Given any triangle $\triangle ABC$, let consider two sides, e.g. $AC$ and $BC$.
We draw two ellipses, one with foci in $A,C$ passing by $B$, and the other one with foci in $B,C$ and passing by $A$, obtaining two points $D$ and $E$ where the two ellipses intersect.
Now, we draw two straight lines, one passing by $A$ and $C$ and the other passing $B$, $C$, annotating the intersection points $F,G,H,I,J,K$ with the two ellipses.
My conjecture is that
Given any triangle $\triangle ABC$, the six points $F,H,D,G,I,E$ and the six points $A,J,D,K,B,E$ always determine two conic-sections.

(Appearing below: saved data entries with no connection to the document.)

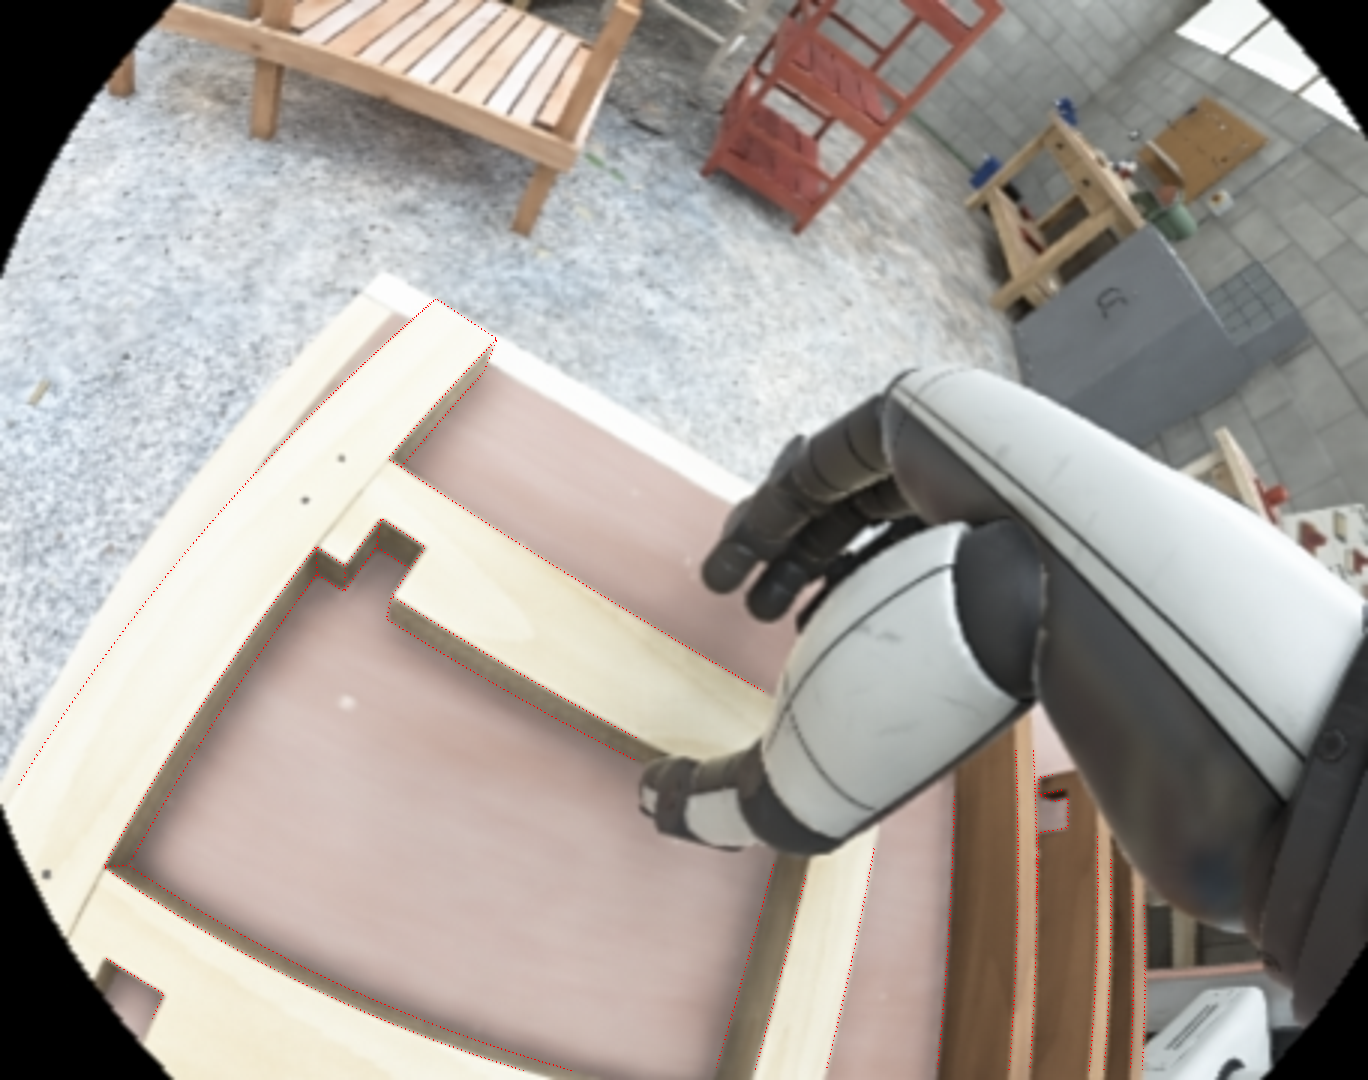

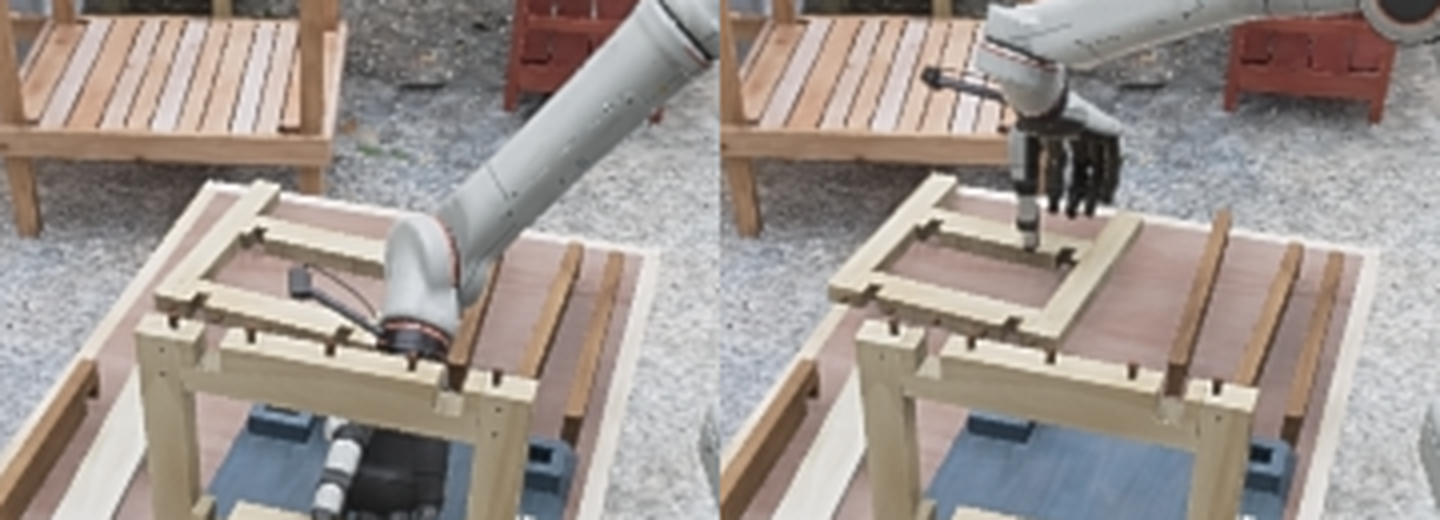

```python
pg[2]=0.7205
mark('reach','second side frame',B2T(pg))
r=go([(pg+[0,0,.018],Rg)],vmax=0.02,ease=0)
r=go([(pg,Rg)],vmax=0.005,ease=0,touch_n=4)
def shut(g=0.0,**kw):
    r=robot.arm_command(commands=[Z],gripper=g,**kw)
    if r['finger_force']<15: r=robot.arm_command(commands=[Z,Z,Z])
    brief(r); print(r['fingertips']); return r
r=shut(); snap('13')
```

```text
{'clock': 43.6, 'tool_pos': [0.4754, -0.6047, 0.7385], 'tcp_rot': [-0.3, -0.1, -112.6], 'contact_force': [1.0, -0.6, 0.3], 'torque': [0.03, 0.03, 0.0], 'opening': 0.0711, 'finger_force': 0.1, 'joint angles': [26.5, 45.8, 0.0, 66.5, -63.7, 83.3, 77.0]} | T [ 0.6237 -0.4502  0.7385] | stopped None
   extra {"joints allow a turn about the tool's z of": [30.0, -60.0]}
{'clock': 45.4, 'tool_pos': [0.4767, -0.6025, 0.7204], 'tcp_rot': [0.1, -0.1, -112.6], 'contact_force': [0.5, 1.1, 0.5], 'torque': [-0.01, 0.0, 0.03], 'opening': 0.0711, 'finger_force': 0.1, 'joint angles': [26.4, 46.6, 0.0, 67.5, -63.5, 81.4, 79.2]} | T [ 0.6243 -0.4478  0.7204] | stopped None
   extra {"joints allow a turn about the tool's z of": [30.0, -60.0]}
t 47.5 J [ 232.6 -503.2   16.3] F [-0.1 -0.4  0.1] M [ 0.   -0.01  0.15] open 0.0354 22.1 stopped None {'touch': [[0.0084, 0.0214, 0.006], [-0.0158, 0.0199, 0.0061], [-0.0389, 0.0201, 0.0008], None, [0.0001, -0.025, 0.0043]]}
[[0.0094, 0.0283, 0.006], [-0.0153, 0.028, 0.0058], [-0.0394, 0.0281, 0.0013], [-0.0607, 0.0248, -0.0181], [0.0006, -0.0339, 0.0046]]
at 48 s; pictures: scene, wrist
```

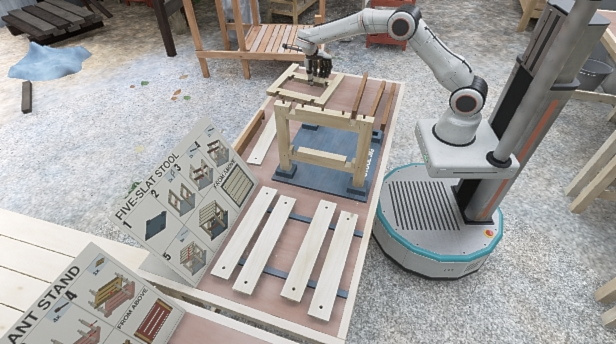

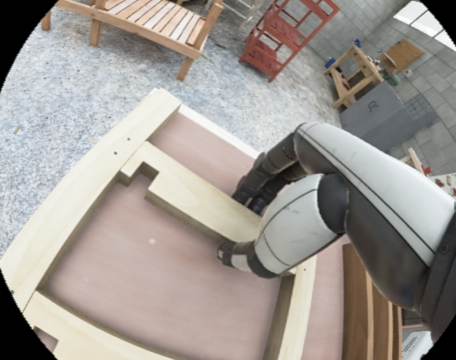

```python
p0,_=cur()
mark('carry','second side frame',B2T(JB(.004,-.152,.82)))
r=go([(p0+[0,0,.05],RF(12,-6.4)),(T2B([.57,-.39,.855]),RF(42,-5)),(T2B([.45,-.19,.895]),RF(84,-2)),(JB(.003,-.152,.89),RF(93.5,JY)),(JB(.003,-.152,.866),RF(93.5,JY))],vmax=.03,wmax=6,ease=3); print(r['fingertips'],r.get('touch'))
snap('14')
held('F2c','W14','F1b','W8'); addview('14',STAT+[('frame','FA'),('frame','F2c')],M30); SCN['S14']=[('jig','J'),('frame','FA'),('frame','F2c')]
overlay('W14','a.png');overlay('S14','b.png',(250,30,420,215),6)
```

NOTE: This conjecture is inspired by this and this one, although I was not able so far to use the tools suggested therein to prove it.
Thanks for any suggestion for a compact proof!
Your conjecture is true and can be proved as follows.
Consider the conics $\Gamma=DHFEBK$, $\Gamma'=DJAEIG$ and $\Psi=DHFEJ$. We have to prove that $G\in\Psi$.
Since $C$ is a common focus of $\Gamma$ and $\Gamma'$, they corrensponds under the homology $\Lambda$ of center $C$ and axis $DE$ sending $B$ into $J$. Consequently, we have $\Lambda(K)=G$.
In the conics $\Gamma$ and $\Psi$ consider, respectively, the hexagons $DEFKBH$ and $DEFG'JH$ where $G'$ is the intersection of $\Psi$ with $AC$ other than $F$. Then by Pascal's Theorem the lines $KB$ and $G'J$ meets on $DE$. Consequently, $G'$ must to be the image of $K$ under $\Lambda$, hence $$G'=\Lambda(K)=G$$ which concludes the proof.